Midyear increases in the optional mileage rates are rare. The last time the IRS made such an adjustment was in 2011.

The rate is used to compute costs that are deductible by a business (or self-employed person) for operating an automobile for business use, as an alternative to tracking actual costs. Also, employers often use the standard mileage rate—also called the safe harbor rate—to pay tax-free reimbursements to employees who use their own cars, vans or trucks to conduct business for their employers.

Organizations are typically required to reimburse their workforce for the business use of their mixed-use assets, or personally owned assets such as vehicles that are required for their jobs, excluding routine commuting costs.

Employers have the option of calculating the actual costs of employees using their vehicles rather than using the standard mileage rates.

The IRS normally updates standard mileage rates once a year in the fall for the next calendar year. For vehicle use from Jan. 1 through June 30, 2022, employers and employees should use the rates set forth in IRS Notice 2022-03.

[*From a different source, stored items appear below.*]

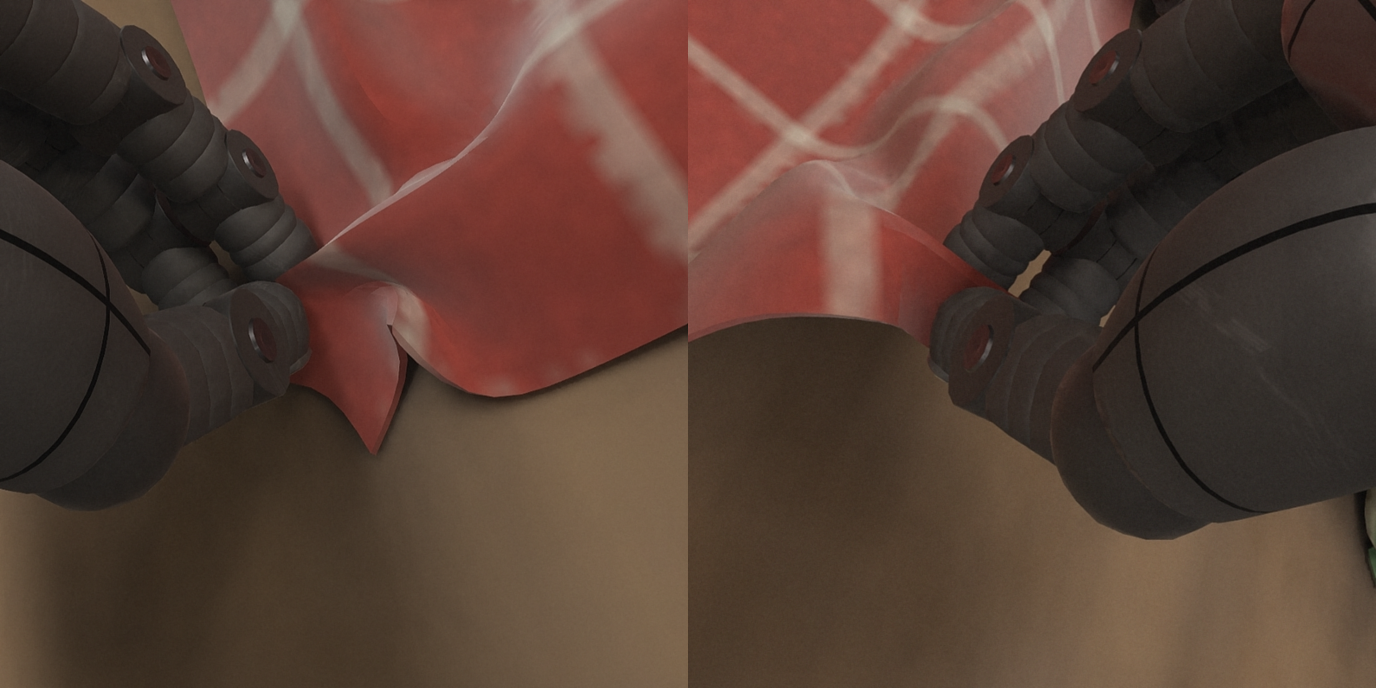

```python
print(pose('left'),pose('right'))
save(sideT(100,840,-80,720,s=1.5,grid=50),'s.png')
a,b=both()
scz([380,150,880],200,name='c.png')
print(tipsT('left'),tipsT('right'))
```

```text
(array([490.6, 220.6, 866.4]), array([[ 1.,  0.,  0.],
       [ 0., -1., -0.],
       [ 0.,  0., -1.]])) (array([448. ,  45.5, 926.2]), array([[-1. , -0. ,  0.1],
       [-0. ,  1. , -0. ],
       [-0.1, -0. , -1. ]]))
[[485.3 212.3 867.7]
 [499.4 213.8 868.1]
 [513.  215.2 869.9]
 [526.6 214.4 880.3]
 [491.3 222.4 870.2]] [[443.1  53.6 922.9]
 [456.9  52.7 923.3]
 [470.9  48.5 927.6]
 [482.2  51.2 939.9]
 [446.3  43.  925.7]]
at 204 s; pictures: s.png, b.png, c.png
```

While fuel costs are a significant factor in the mileage figure, other items enter into the calculation of mileage rates, such as depreciation and insurance and other fixed and variable costs, the IRS noted. For cars employees use for business, the IRS set the portion of the standard mileage rate treated as depreciation at 26 cents per mile for 2022.

[SHRM members-only HR Q&A: Do we have to reimburse personal auto mileage for business-related trips?]

Fuel and Other Costs

"The IRS is adjusting the standard mileage rates to better reflect the recent increase in fuel prices," said IRS Commissioner Chuck Rettig. "We are aware a number of unusual factors have come into play involving fuel costs, and we are taking this special step to help taxpayers, businesses and others who use this rate."

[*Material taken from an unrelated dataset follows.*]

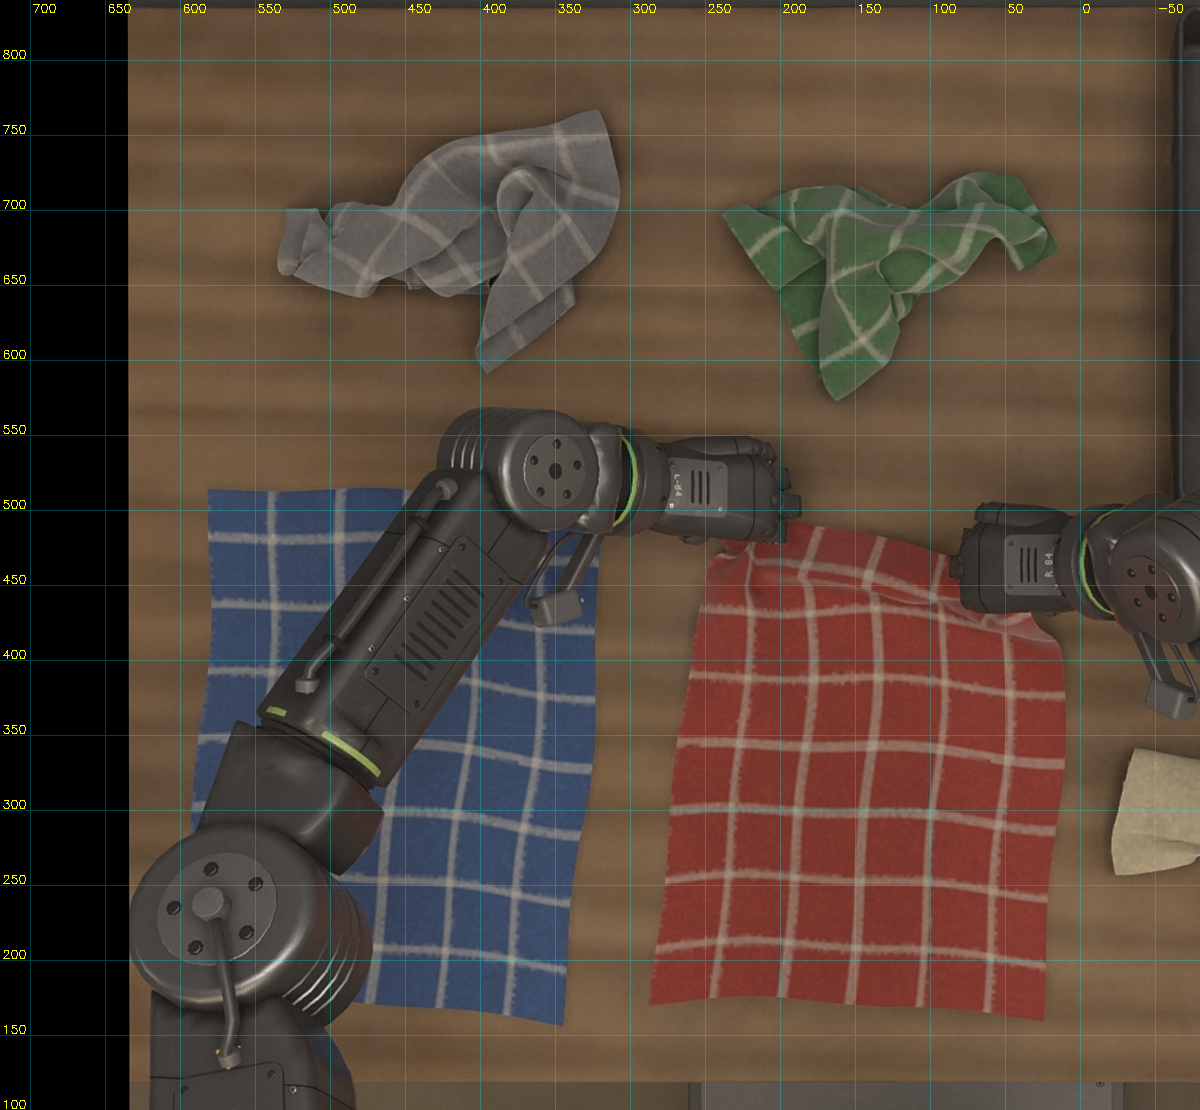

On June 9, the national average price of gas in the U.S. surpassed $5 per gallon for the first time, reported GasBuddy, a consumer fuel-savings platform. Consumer demand "doesn't seem to be responding to the surge in gas prices, meaning there is a high probability that prices could go even higher in the weeks ahead," said Patrick De Haan, GasBuddy's head of petroleum analysis.

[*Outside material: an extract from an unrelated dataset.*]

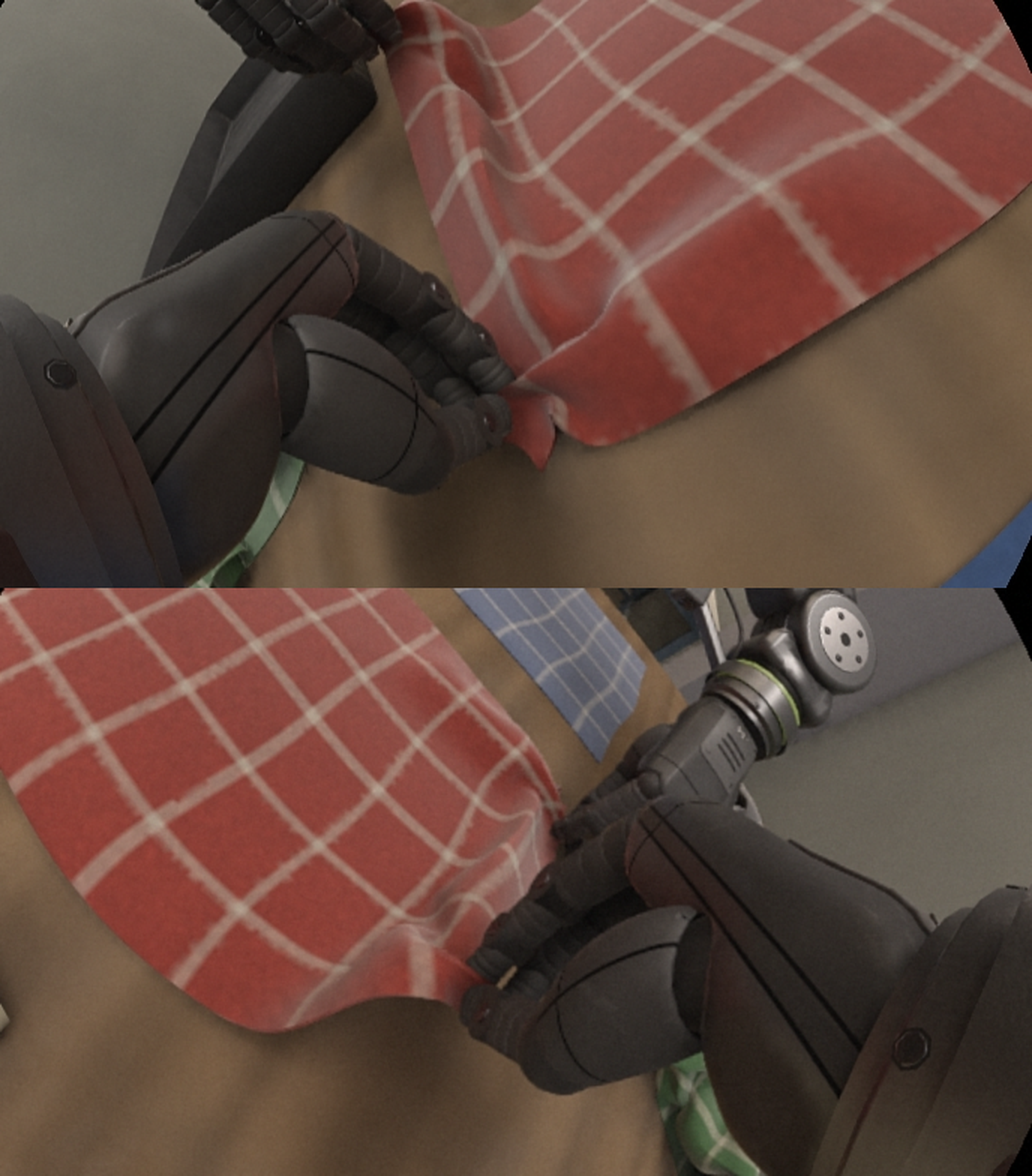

July and August are traditionally the peak driving months in the U.S.

Gasoline prices in May were up 48.7 percent year over year, the Department of Labor reported on June 10 in its monthly consumer price index report.

According to Boston-based Motus, a mobile workforce management software firm, "the increase to the business mileage standard rate comes at a time when driving costs such as fuel have reached record highs, inflation is affecting repair and maintenance costs, and supply chain challenges continue to drive up the cost of new and used vehicles."

No Tax Deduction for Employees

According to the IRS, employees who use their car for work can no longer take an employee business expense deduction as part of their miscellaneous itemized deductions. Employees can’t deduct this cost even if their employer doesn’t reimburse the employee for using their own car.

This is because the Tax Cuts and Jobs Act suspended employees from claiming miscellaneous itemized deductions for employee business expenses for tax years 2018 through 2025, noted Charles F. Jensen, a partner at the Stinson law firm in Kansas City, Mo. "As an alternative for employees, employers could consider reimbursing employees for their automobile mileage" for the business use of employee-owned vehicles.

Using FAVR Plans

The IRS rate is optimal for low-mileage drivers, such as those who travel fewer than 5,000 business miles per year, according to benefits advisors.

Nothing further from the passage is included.